Podczas pobytu w słonecznej, choć chłodniejszej niż Polska w tym roku, Italy nie obyło się bez zakupów. Oczywiście, jako że to był tylko tydzień, bardzo napięty i uroczy, to zakupów było z każdego po trochu. I tak znalazło się kilka ubrań, kosmetyki i oczywiście tradycyjne jedzenie. W pierwszej części pokażę tylko kosmetyki zakupione w Kiko, a to był jeden z zaplanowanych zakupów.
I tak oto zawitałam do pięknie kolorowego królestwa, gdzie jakbym mogła zabrałabym wszystko, ale wiadomo – bagaż ograniczony:) Miałam listę produktów do wypróbowania, oczywiście jej zapomniałam, więc wybór był ukierunkowany słabością chwili.
I tak a pierwszy ogień poszedł korektor pod oczy rozświetlający Focus:
Wybrałam kolor nr 2 (natural), wersja beżowa, można powiedzieć uniwersalna, 1 była porcelanowa, a 3 zbyt ciemna. Koszt tego korektora to 7,90 E. Jeszcze nie używałam, najpierw zużyje swój z Eveline.

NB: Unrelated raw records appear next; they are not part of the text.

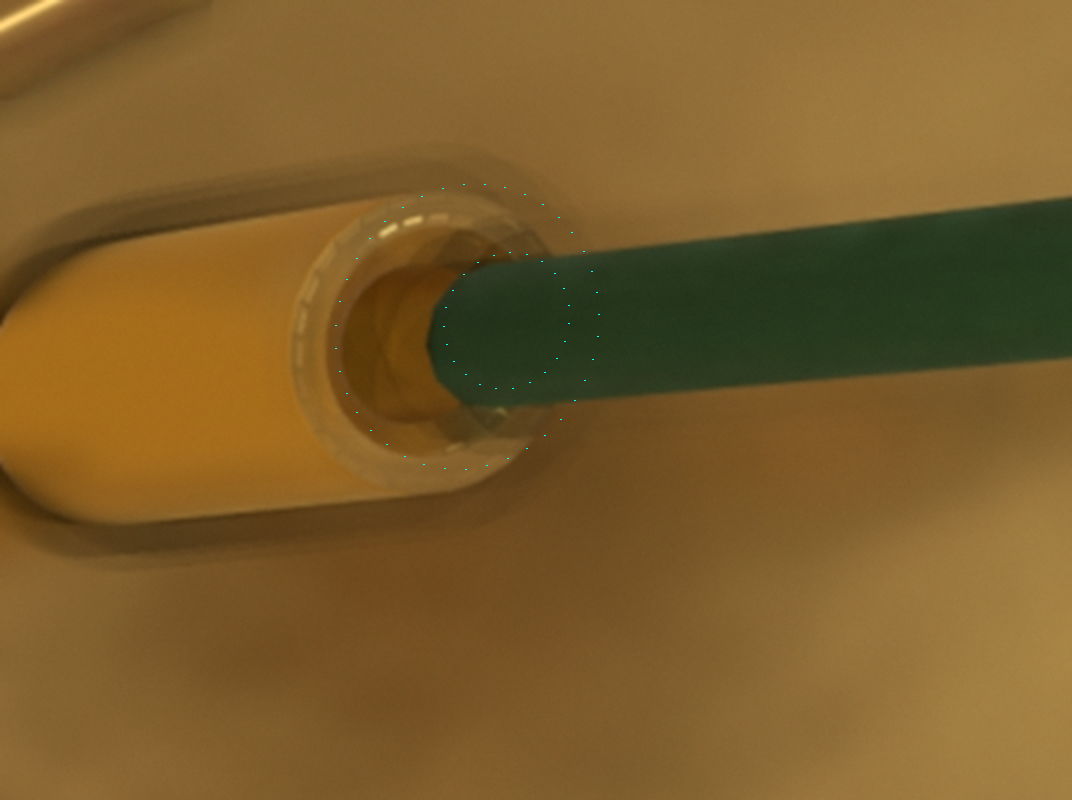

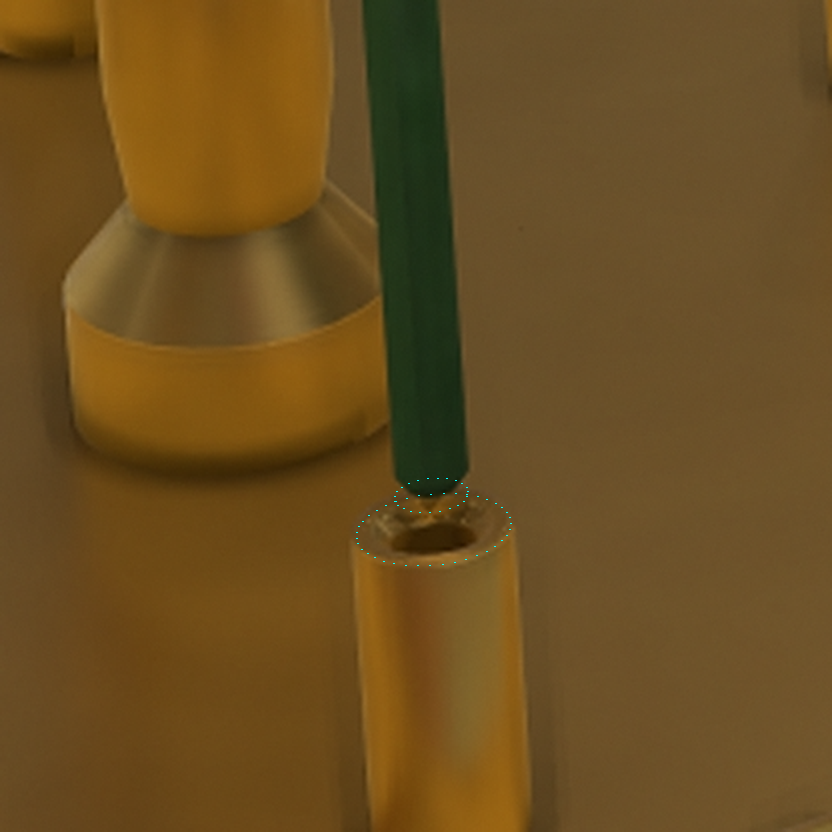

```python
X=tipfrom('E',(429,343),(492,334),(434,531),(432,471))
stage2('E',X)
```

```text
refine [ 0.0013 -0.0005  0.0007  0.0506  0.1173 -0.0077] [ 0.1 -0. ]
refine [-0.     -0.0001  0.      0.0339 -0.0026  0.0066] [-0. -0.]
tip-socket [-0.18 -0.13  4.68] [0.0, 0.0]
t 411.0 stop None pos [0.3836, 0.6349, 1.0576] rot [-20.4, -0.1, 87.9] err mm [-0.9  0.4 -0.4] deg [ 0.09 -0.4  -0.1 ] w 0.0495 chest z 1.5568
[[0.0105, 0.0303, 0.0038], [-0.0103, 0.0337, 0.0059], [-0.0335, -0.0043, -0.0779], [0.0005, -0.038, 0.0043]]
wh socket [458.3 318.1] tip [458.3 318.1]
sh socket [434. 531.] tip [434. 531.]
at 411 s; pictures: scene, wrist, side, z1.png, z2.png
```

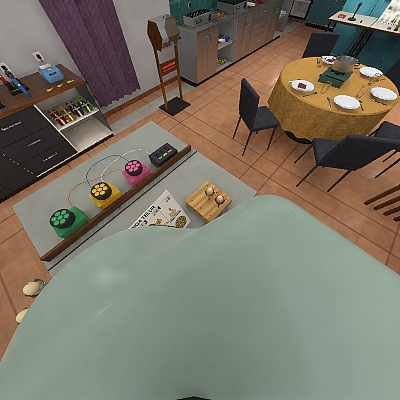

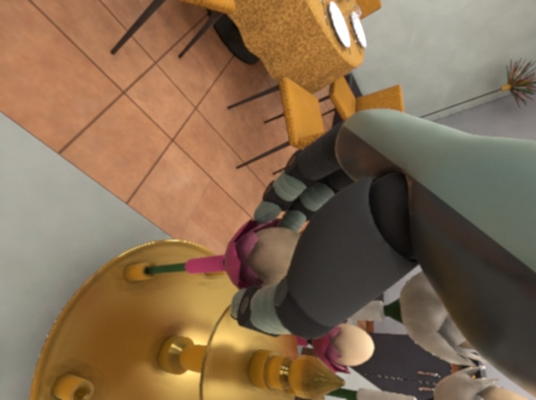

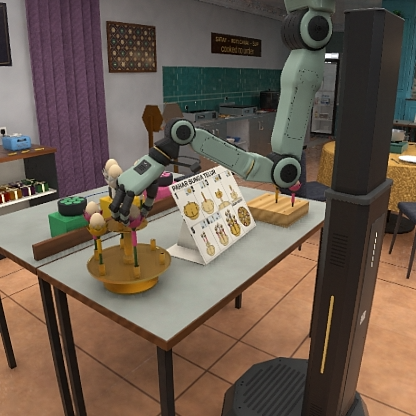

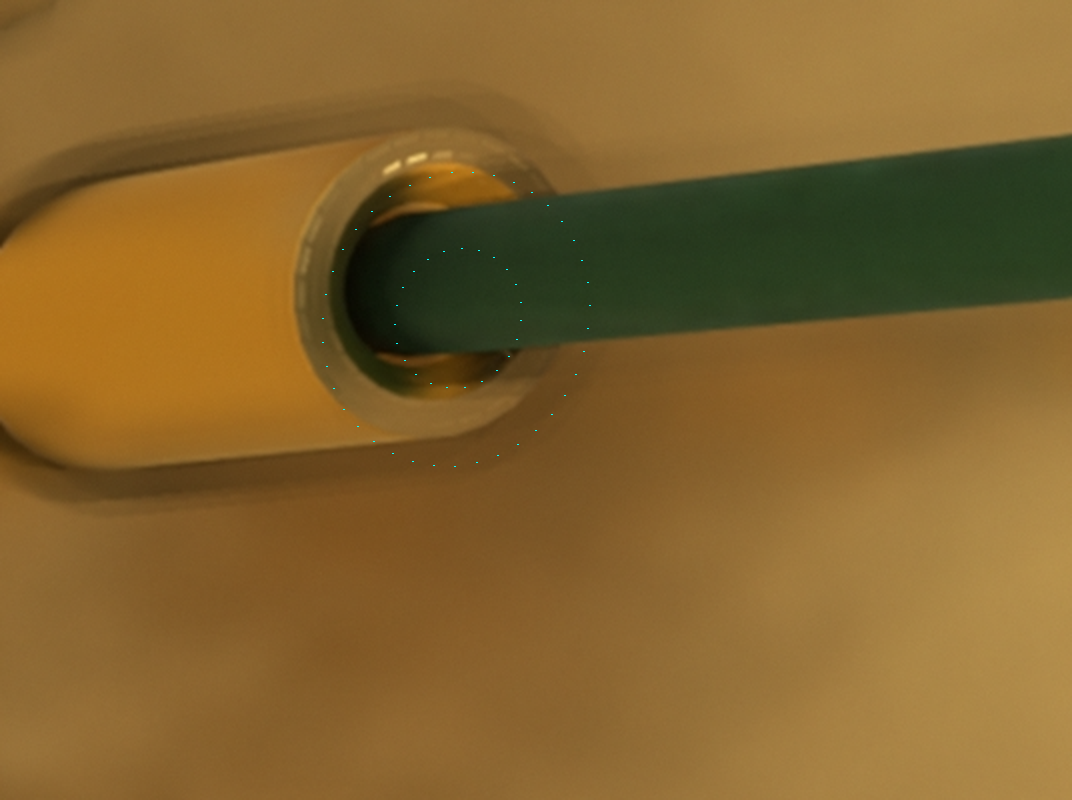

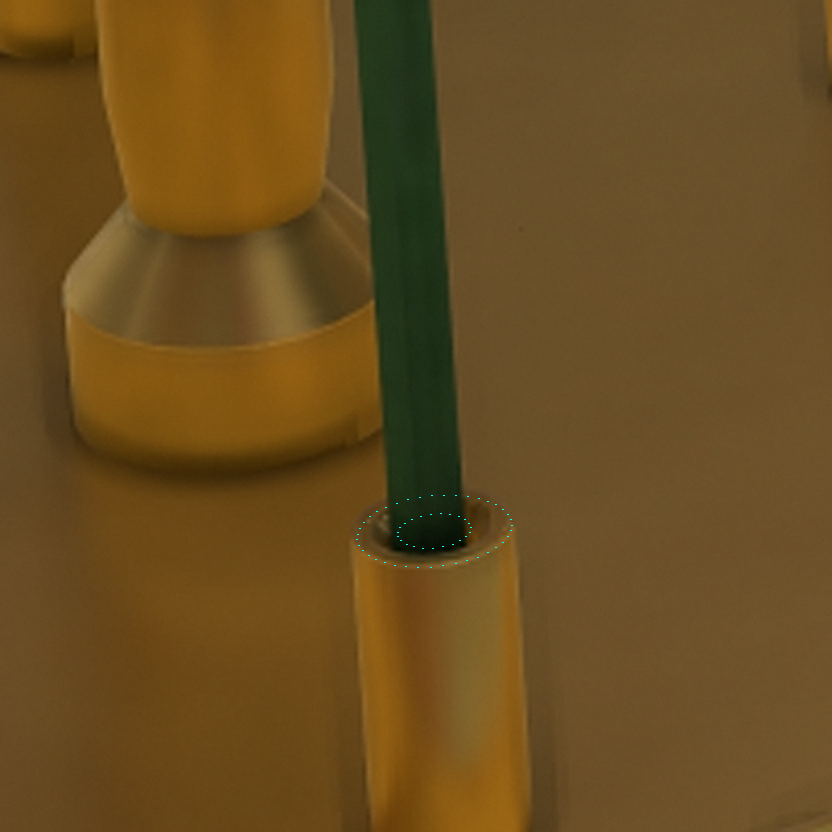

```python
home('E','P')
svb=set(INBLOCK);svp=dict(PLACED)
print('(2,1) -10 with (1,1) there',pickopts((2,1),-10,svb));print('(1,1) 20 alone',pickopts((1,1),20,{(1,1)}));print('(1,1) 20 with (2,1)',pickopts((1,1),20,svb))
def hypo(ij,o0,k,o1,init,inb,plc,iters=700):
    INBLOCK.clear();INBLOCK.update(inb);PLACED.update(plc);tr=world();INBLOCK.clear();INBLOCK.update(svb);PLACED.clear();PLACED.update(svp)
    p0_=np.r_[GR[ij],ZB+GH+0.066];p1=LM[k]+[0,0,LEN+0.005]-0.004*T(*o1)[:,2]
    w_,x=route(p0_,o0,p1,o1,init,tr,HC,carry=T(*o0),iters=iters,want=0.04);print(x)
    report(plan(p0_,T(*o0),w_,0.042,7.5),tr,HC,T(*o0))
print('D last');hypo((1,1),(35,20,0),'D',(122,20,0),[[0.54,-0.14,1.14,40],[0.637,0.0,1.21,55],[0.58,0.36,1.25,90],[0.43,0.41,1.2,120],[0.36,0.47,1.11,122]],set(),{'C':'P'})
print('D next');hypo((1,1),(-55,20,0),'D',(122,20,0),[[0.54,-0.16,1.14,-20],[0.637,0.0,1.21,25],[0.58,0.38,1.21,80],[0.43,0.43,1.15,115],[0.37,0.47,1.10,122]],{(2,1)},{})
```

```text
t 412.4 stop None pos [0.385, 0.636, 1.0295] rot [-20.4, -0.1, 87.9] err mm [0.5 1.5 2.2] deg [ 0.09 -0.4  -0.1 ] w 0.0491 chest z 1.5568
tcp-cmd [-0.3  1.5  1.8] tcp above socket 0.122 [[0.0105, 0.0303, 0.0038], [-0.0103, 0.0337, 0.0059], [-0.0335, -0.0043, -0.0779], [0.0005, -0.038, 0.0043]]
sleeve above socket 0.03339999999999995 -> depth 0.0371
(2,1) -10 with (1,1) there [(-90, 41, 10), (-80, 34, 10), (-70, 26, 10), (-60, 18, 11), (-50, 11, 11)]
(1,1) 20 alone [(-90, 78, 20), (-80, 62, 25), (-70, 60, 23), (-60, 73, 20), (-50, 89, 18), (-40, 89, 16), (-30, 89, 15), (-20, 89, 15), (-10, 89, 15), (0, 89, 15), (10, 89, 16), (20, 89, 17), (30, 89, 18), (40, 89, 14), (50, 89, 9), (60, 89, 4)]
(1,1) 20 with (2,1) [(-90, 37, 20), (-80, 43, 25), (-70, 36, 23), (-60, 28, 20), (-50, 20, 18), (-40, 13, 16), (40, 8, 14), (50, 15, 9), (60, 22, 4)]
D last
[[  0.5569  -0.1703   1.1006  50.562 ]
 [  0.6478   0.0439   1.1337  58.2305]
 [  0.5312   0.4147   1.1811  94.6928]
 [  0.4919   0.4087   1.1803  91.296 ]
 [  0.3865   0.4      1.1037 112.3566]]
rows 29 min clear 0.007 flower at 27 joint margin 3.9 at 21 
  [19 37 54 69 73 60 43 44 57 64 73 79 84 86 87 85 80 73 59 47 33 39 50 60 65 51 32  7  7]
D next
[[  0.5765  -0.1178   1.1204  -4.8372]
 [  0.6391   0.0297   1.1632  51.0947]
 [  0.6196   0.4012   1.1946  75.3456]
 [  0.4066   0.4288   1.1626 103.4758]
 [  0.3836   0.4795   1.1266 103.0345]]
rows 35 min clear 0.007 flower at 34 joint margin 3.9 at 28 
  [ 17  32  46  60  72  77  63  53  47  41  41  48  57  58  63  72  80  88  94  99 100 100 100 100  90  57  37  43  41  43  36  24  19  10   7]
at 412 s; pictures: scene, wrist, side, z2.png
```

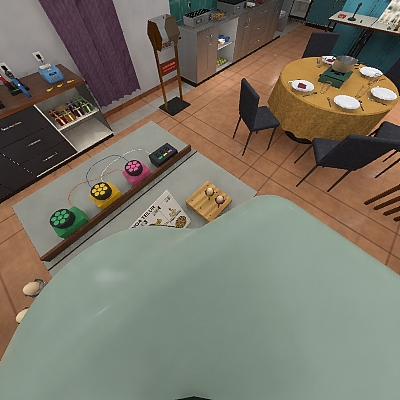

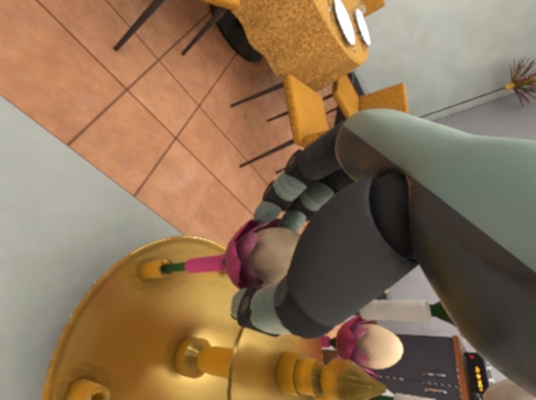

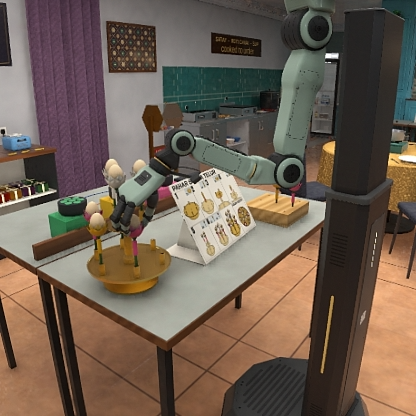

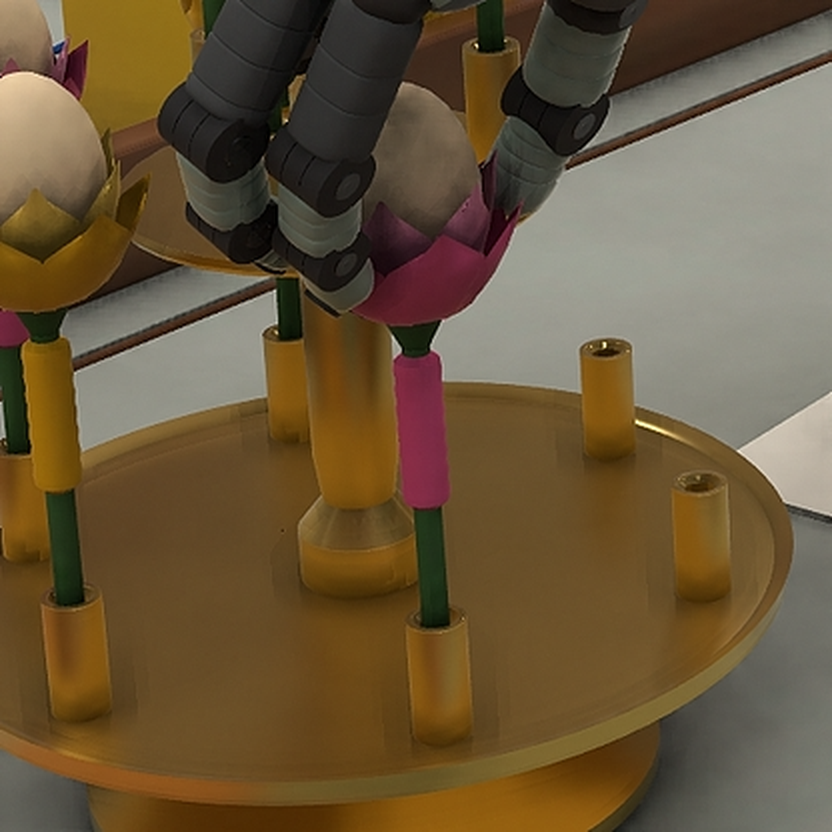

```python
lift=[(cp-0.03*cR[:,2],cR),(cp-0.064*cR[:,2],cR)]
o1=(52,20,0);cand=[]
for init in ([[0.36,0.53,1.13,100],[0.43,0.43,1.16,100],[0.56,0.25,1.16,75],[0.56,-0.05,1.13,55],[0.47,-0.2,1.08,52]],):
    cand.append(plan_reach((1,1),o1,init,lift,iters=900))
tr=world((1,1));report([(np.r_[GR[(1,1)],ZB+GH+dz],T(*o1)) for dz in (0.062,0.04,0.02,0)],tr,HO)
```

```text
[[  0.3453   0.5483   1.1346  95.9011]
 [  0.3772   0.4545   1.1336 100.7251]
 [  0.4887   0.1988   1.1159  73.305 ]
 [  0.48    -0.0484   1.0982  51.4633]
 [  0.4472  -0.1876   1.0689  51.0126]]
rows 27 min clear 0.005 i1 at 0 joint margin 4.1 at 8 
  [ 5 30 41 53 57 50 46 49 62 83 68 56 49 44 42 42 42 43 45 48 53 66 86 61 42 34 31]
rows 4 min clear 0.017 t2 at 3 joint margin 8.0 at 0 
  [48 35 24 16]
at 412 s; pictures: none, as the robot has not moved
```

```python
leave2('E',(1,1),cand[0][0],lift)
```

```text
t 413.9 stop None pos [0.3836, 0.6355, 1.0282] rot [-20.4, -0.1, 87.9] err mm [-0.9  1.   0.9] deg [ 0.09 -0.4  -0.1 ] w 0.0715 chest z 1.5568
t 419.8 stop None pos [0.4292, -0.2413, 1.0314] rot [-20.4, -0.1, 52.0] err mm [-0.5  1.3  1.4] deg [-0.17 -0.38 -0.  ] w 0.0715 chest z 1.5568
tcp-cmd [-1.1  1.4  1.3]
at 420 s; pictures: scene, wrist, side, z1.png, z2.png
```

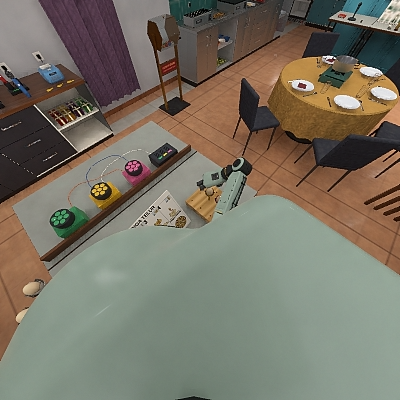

Następnie uparta jak osiołek zakupiłam bronzer, nie byle jaki bo z rozświetlaczem z nowej linii. Golden Game Sculpting Bronzer są dostępne dwie wersje kolorystyczne, jaśniejsza i ciemniejsza. Moja to ta jaśniejsza nr 1 Radiant Honey. Pudełko urzekające, lusterko świetne w środku, rozświetlacz złotawy. Oczywiście już używałam, pigmentacja umiarkowana, kilkakrotnie należy nanieść bronzer, dobrze się stopniuje intensywność. Cena 15,90 E.
Kolejny świetny zakup to róż do policzków, w promocji. To Sun Lovers Blush nr 3 Brazilian Pink. To mozaika kolorów, piękny efekt, zapach śmieszny, ale ładny. Na stronie widnieje cena 10,40E ja zakupiłam za mniej, ale nie pamiętam ile dokładnie.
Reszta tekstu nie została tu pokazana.